Here’s why: Every telescope has limitations, especially its size. So astronomers can use them to detect the big, luminous galaxies, but there are more galaxies that the tools will miss.
“Studying the extragalactic background light allows us to overcome this limitation, because the background light is the sum of the light produced by all galaxies, including the ones that are too faint to be detected individually by traditional methods,” he said.
How they did it
To study this, scientists focused their efforts at high-energy gamma rays using NASA's Fermi Gamma-ray Space Telescope. Specifically, they looked at “blazars,” which are galactic nuclei that spew jets associated with supermassive black holes.
When this extragalactic background light absorbs gamma rays, the process produces electron-positron pairs. A positron is an anti-matter particle.
This is the inverse reaction from what’s described in Dan Brown’s novel “Angels and Demons,” explains Faucher-Giguere. In that book, the villains’ bomb would harness the extraordinary energy from matter and anti-matter annihilating each other.
Based on how many gamma rays are expected to be present, compared to how many were observed, scientists calculated the number of gamma rays that appeared to be absorbed by the starlight from the early universe.
In that sense, these gamma-ray sources are like “lighthouses” and the starlight is like the fog, Ajello said. Scientists know that starlight is absorbing the gamma rays when the "lighthouse" is dimmer.
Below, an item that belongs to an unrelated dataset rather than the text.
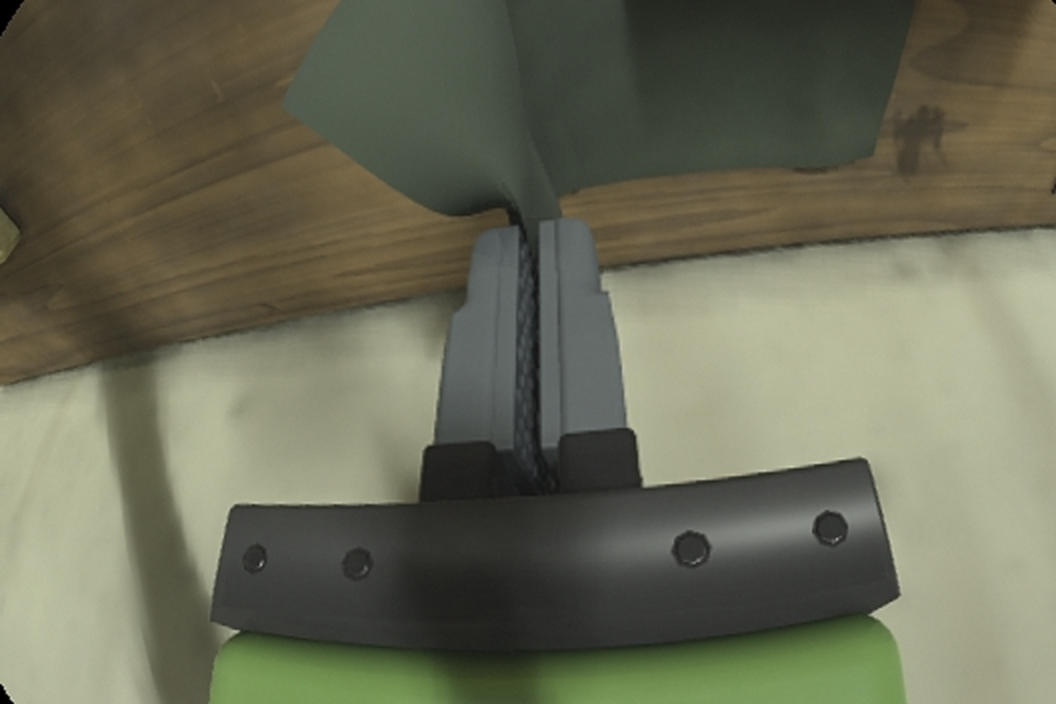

Scientists can therefore add up the light from the galaxies they can detect, and compare that to the extragalactic background light. This subtraction is a clue to how many galaxies we haven’t yet directly detected with our telescopes, and how luminous they are, Faucher-Giguere said.
According to this study, the galaxies observed directly via telescope accounts for most of the extragalactic background light measured. That means there cannot be much more light coming from fainter galaxies, Faucher-Giguere explains. This also puts limits on how many black holes and massive stars were in the early universe.
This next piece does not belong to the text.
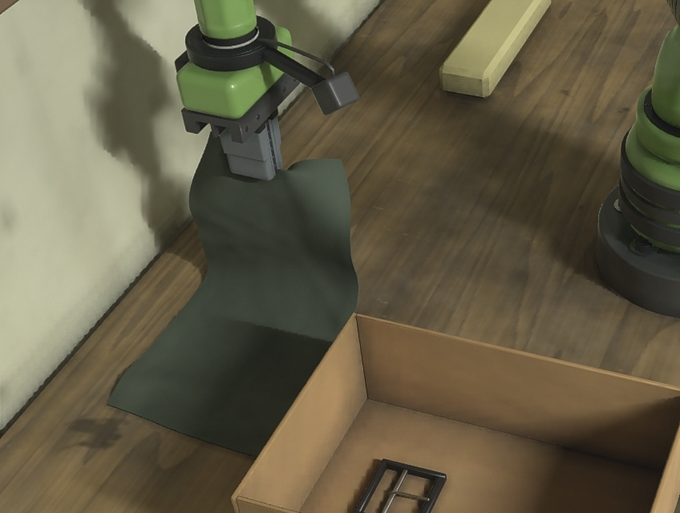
“This is a new and unique constraint that all future models of galaxy and black hole evolution will have to satisfy,” Faucher-Giguere said.
An extremely powerful telescope is required to support and complement these findings by directly observing the first galaxies. NASA's James Webb Space Telescope, whose launch is scheduled for 2018, may do the trick.
"The Webb telescope will open a completely new era," Ajello said at a NASA press briefing Thursday.